At the station, Rat talks to the station boys who live there. They sweep the platforms and beg. Rat has to pay them seventy pesos for permission to enter the station to reach the locker. Moving calmly, Rat leads the boys past the lockers, which have not been busted open, meaning the police don’t know about the key. Rat deftly opens 101, removing a brown envelope. The boys run once they have left the station. Inside the envelope is a stamped letter waiting to be posted. It is for Gabriel Olondriz, a prisoner at Colva Prison. The boys don’t understand the one-page letter, or the slip of paper attached to it, which simply shows a code-like list of numbers, dots, and slashes.
Analysis
The short opening chapters of Trash establish the extreme poverty in which Raphael and Gardo live. Both have lived and worked at the dump ever since they can remember, helping contribute to the family finances by sifting trash for valuables since they were old enough to crawl. Instead of attending school, they work every day to survive. Immersed in this reality since birth, the boys never question the systemic oppression that keeps them desperately poor. But the discovery of José Angelico’s wallet will broaden the boys’ understanding of the forces that have held them down.
Although he is still a child himself, Raphael needs any money and anything he finds to support his aunt and younger cousins. But despite his need, Raphael immediately divides up the eleven hundred pesos he finds, giving nearly half of it to his best friend, Gardo. With Raphael’s kind gesture, done without hesitation, Mulligan introduces the major theme of solidarity. Rather than hoard the money to himself, Raphael’s impulse is to share with others, knowing implicitly the value of mutual support, particularly among people whose well-being most of society disregards.
The theme of duplicity arises when the police arrive in Behala and Raphael doesn’t give them the bag they are searching for. Instead, Raphael feigns cuteness and innocence to cover for his aunt, who nearly exposes him. In this scene, Raphael’s cunning and street smarts are on display. He does not lie for the sake of lying: he understands that whatever he has must be of great value if the police have bothered to come to the dumpsite. It is in his best interests to keep it to himself to see how much the reward money goes up.

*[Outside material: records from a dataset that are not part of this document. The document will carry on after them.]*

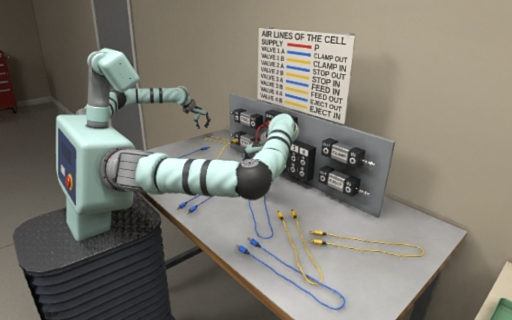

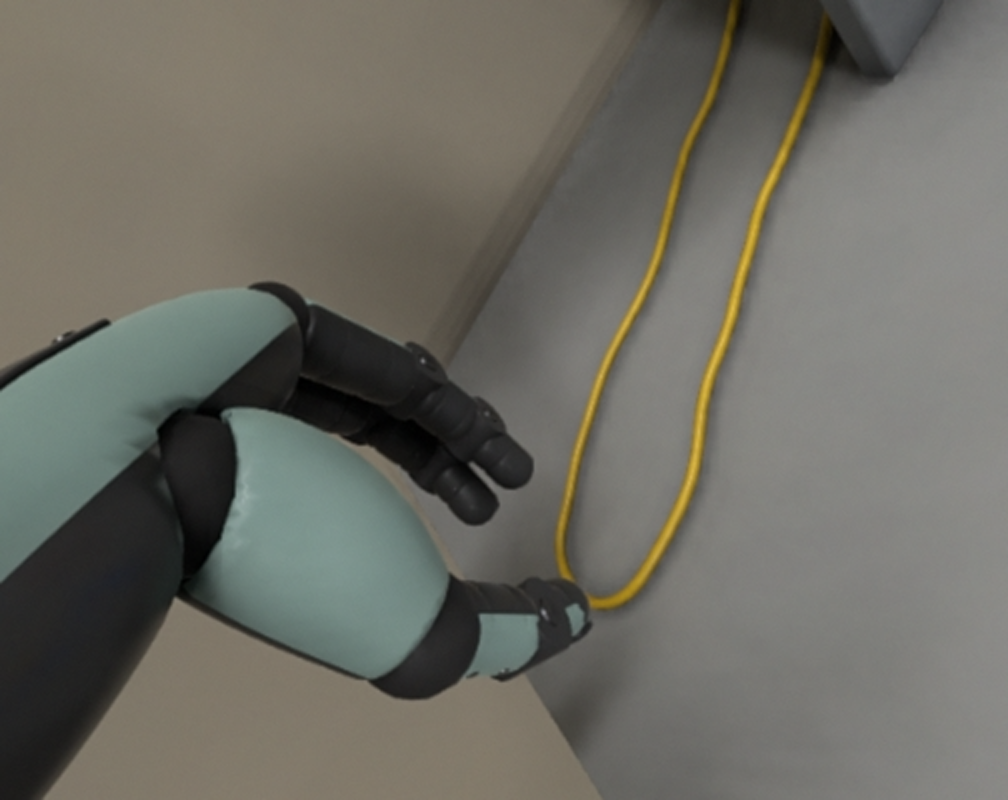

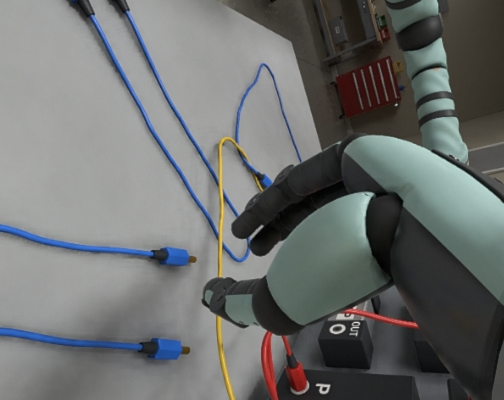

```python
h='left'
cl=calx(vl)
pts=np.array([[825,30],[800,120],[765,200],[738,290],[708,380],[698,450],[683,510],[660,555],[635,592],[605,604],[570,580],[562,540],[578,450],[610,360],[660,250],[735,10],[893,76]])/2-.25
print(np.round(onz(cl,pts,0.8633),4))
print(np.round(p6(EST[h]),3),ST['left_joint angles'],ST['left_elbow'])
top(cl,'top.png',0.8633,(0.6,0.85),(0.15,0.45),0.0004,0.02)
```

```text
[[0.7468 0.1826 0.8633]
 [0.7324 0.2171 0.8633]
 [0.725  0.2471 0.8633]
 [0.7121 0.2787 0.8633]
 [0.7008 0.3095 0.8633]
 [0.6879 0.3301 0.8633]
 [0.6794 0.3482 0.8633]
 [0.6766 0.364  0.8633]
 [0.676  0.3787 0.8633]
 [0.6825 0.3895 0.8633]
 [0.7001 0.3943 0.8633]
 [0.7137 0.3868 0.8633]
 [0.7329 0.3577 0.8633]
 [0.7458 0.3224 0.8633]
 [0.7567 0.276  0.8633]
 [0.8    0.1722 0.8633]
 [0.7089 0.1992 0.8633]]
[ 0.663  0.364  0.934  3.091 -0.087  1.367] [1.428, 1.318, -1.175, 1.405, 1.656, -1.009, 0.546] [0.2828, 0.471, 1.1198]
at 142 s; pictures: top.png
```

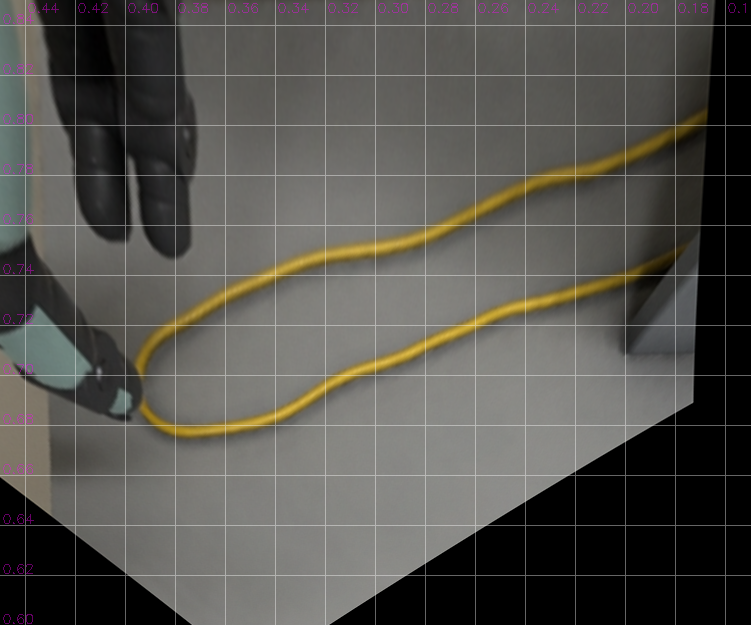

While Raphael and Gardo are desperately poor and live in homes made of old pallets and plastic sheeting, their lifestyles seem luxurious compared to Rat’s. An outsider in a community of outsiders, Rat lives alone at the bottom of a broken machine with no relatives or support network, surrounded by rats that make the other boys flinch. Gardo doesn’t trust him, but Raphael is less skeptical. Raphael’s trust bears out, because with outsider status comes outsider knowledge. Without Rat, the boys wouldn’t know the key found with the wallet is for one of the luggage lockers at the train station in town. In this way, Raphael’s implicit trust in Rat proves vital.
Rat continues to showcase his value when he demonstrates how to gain access to the train station, which a group of other street kids patrols as their begging territory. Rat once lived at the station himself, and so has a history of goodwill he can draw on when they need access. Having paid their way in, Rat quickly locates the locker and removes the letter to Gabriel Olondriz without arousing any suspicion. With the discovery of an intricate series of numbers and symbols, the boys find themselves deep within a mystery they have only just begun to untangle.